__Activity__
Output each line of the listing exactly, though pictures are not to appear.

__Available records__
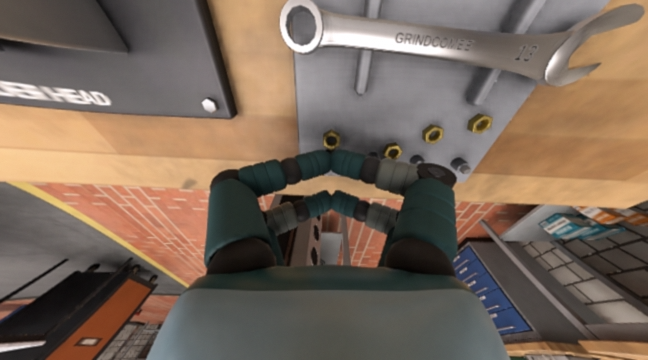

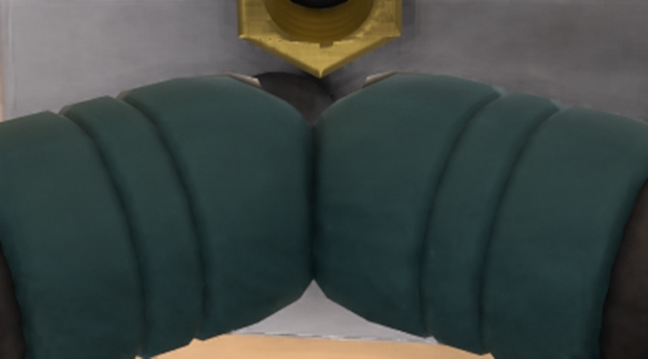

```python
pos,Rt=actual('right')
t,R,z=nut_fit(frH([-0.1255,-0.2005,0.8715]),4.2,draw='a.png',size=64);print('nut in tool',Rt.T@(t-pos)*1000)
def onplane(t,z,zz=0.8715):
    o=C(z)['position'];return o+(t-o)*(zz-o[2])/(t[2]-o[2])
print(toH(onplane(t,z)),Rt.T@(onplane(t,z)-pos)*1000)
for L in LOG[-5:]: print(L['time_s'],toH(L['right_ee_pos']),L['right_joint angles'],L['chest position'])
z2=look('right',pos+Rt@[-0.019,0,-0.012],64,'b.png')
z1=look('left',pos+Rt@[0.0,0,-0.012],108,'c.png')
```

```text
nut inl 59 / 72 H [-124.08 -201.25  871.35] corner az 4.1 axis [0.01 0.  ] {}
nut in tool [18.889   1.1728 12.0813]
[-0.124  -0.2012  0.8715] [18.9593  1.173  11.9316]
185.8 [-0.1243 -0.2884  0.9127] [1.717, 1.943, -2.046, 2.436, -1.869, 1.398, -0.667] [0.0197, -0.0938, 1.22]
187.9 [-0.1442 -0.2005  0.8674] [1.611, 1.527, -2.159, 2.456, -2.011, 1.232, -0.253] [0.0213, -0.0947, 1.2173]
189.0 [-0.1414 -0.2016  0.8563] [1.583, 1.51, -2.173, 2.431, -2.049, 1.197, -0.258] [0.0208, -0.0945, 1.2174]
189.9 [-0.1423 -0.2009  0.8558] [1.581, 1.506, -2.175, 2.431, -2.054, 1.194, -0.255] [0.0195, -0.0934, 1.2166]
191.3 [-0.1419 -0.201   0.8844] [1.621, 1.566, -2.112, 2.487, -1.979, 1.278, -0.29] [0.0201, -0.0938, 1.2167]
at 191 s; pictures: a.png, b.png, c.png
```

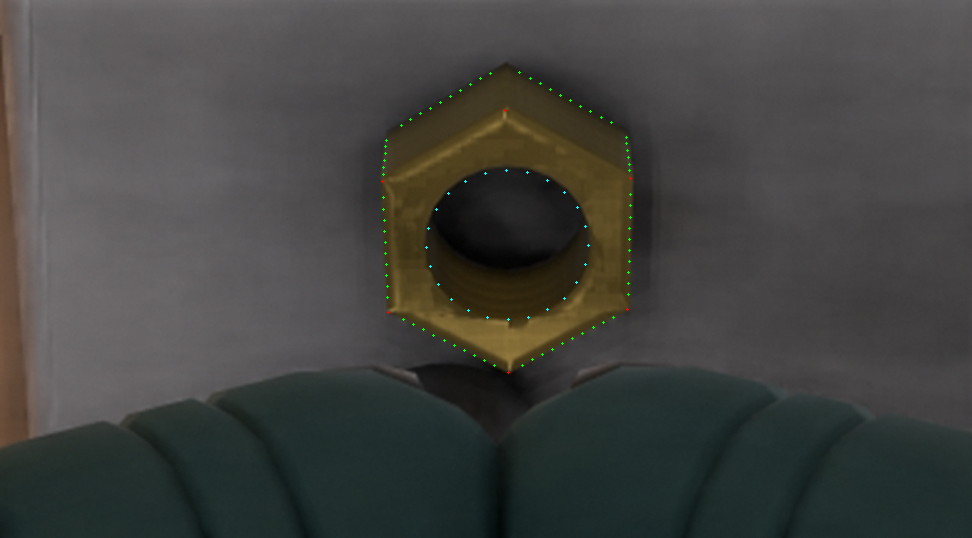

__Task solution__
```python
pos,Rt=actual('right')
t,R,z=nut_fit(frH([-0.1255,-0.2005,0.8715]),4.2,draw='a.png',size=64);print('nut in tool',Rt.T@(t-pos)*1000)
def onplane(t,z,zz=0.8715):
    o=C(z)['position'];return o+(t-o)*(zz-o[2])/(t[2]-o[2])
print(toH(onplane(t,z)),Rt.T@(onplane(t,z)-pos)*1000)
for L in LOG[-5:]: print(L['time_s'],toH(L['right_ee_pos']),L['right_joint angles'],L['chest position'])
z2=look('right',pos+Rt@[-0.019,0,-0.012],64,'b.png')
z1=look('left',pos+Rt@[0.0,0,-0.012],108,'c.png')
```

```text
nut inl 59 / 72 H [-124.08 -201.25  871.35] corner az 4.1 axis [0.01 0.  ] {}
nut in tool [18.889   1.1728 12.0813]
[-0.124  -0.2012  0.8715] [18.9593  1.173  11.9316]
185.8 [-0.1243 -0.2884  0.9127] [1.717, 1.943, -2.046, 2.436, -1.869, 1.398, -0.667] [0.0197, -0.0938, 1.22]
187.9 [-0.1442 -0.2005  0.8674] [1.611, 1.527, -2.159, 2.456, -2.011, 1.232, -0.253] [0.0213, -0.0947, 1.2173]
189.0 [-0.1414 -0.2016  0.8563] [1.583, 1.51, -2.173, 2.431, -2.049, 1.197, -0.258] [0.0208, -0.0945, 1.2174]
189.9 [-0.1423 -0.2009  0.8558] [1.581, 1.506, -2.175, 2.431, -2.054, 1.194, -0.255] [0.0195, -0.0934, 1.2166]
191.3 [-0.1419 -0.201   0.8844] [1.621, 1.566, -2.112, 2.487, -1.979, 1.278, -0.29] [0.0201, -0.0938, 1.2167]
at 191 s; pictures: a.png, b.png, c.png
```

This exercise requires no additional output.